Интонация объявления показалась мне и призывной, и отстраняющей – словно человек протягивал тебе одну руку, а другой от тебя заслонялся. И при чем тут, спрашивается, "сборщики пожертвований"? Если автор объявления боится возможности так называемой "кражи личности", то зачем указывать номер телефона? Почему не адрес электронной почты или, если уж быть по-настоящему старомодным, номер абонентского почтового ящика? Что-то тут не сходилось. Мне казалось, что я напоролся на некую мошенническую проделку. Перестараться по части подозрительности в наши дни, разумеется, невозможно, паранойя давно уже обратилась из патологии в признак здравого смысла.
И все же. Объявление выглядело странным, заманчиво странным.
Я мог бы позвонить и из библиотеки – вокруг все равно ни души не было, – однако я всегда относился к "Уайднеру" как к храму, и возмутить его пыльную тишину означало для меня совершить кощунство. Я собрал бумаги и, выйдя из библиотеки, пересек "Трехсотлетний театр", направляясь к "Канадэй-Холлу", уродливому, известному также под названием "Новостройка" общежитию, в котором жил первокурсником. Снег у Научного центра был грязен, утрамбован сотнями ног, я остановился, чтобы понаблюдать за компанией студентов, добавлявших последние штрихи к гигантскому, вылепленному в манере Дали снежному уху. Войдя в Центр, я подышал на ладони, вытащил сотовый и набрал номер. И услышал голос, сообщивший, что номер больше не обслуживается, и предложивший отправить сообщение на один-один-четыре-семь.

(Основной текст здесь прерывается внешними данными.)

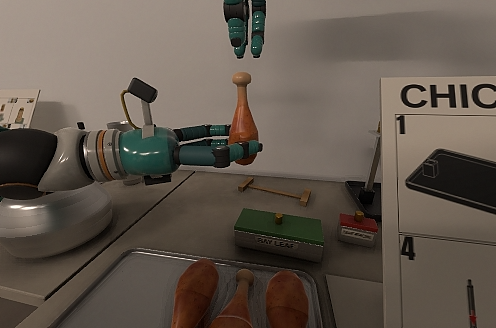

Я повторил набор, снова услышал тот же голос и только после третьей попытки сообразил, что произошло: Ясмина отключила мой телефон. То, что ей пришлось оплатить пришедший на мое имя телефонный счет, я сообразил не сразу, понял только одно: она опять нанесла мне удар, ни словом не предупредив, и это меня разъярило. Я едва не запустил телефоном в стену. И, чувствуя, что необходимость найти источник дохода стала еще более настоятельной, начал спускаться в подвал здания, чтобы позвонить оттуда по телефону-автомату.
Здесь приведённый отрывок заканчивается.